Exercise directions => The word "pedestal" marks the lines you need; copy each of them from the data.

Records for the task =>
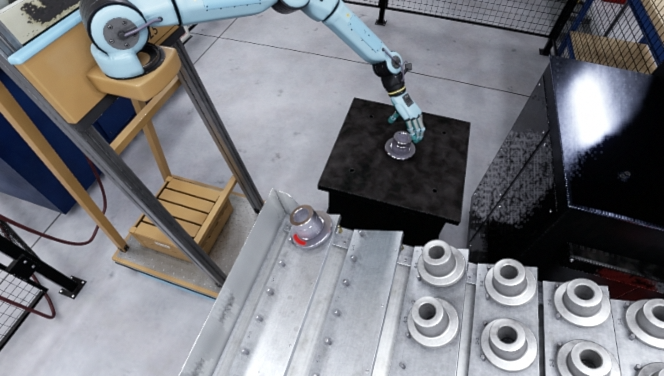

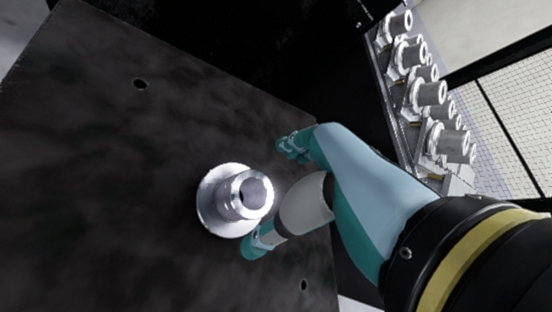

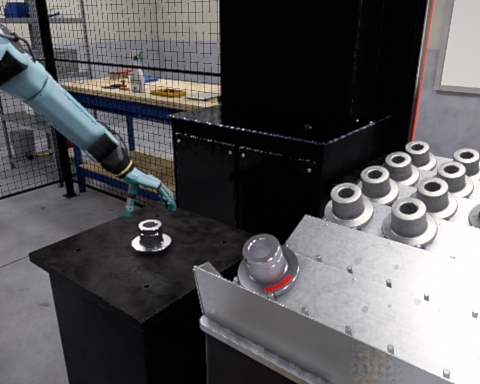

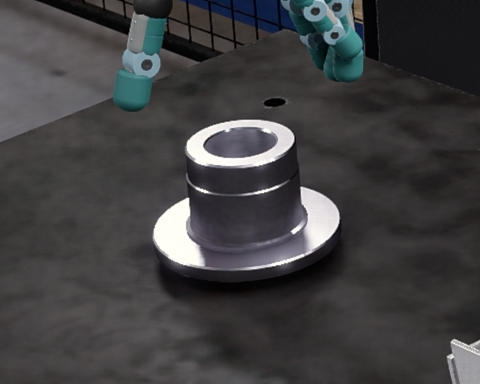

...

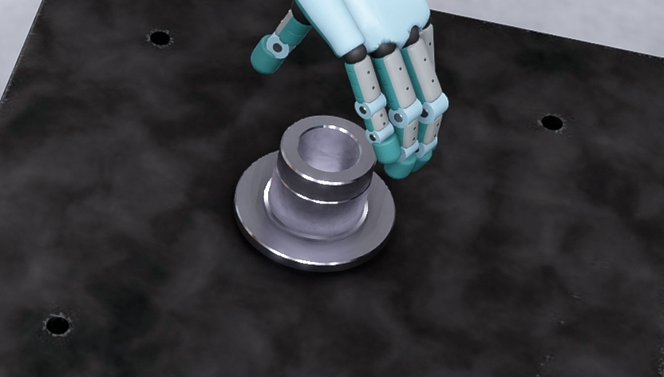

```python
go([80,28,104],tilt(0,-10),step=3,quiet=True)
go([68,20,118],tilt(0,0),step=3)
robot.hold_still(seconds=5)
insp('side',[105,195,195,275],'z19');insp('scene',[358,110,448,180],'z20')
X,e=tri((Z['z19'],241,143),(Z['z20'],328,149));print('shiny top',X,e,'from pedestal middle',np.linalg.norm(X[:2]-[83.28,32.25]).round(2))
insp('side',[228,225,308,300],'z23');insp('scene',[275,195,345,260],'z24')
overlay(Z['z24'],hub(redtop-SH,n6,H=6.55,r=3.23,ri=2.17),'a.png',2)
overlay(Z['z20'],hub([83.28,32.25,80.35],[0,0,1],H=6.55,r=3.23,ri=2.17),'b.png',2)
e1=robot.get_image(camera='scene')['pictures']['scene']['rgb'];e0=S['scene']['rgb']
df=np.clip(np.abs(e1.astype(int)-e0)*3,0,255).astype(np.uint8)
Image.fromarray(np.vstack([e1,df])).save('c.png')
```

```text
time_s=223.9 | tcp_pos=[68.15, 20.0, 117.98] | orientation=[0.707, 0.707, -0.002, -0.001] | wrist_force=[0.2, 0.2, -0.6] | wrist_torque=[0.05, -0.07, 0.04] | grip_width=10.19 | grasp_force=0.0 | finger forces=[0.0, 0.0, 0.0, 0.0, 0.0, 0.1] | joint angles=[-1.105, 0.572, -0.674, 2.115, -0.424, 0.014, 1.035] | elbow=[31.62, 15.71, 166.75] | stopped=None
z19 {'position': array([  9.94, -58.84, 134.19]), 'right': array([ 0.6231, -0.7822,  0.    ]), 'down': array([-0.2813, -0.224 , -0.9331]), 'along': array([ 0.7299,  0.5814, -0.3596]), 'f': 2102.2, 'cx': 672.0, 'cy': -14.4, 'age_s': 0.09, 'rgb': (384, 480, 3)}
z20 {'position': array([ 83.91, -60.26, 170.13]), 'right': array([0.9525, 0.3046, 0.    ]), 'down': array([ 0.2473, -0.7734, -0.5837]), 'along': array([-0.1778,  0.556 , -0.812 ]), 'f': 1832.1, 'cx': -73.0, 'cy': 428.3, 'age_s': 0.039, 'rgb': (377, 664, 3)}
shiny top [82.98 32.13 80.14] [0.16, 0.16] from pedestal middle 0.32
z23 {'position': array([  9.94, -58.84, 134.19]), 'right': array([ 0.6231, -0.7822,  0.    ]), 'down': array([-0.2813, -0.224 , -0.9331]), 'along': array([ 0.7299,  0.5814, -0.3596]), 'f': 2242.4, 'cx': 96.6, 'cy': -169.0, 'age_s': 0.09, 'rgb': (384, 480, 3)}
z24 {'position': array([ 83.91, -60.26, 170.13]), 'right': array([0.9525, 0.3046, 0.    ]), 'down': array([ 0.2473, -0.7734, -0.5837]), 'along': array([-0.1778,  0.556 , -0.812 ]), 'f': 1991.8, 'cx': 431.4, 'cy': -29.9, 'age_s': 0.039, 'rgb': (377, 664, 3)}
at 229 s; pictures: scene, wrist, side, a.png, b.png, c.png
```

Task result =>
X,e=tri((Z['z19'],241,143),(Z['z20'],328,149));print('shiny top',X,e,'from pedestal middle',np.linalg.norm(X[:2]-[83.28,32.25]).round(2))
shiny top [82.98 32.13 80.14] [0.16, 0.16] from pedestal middle 0.32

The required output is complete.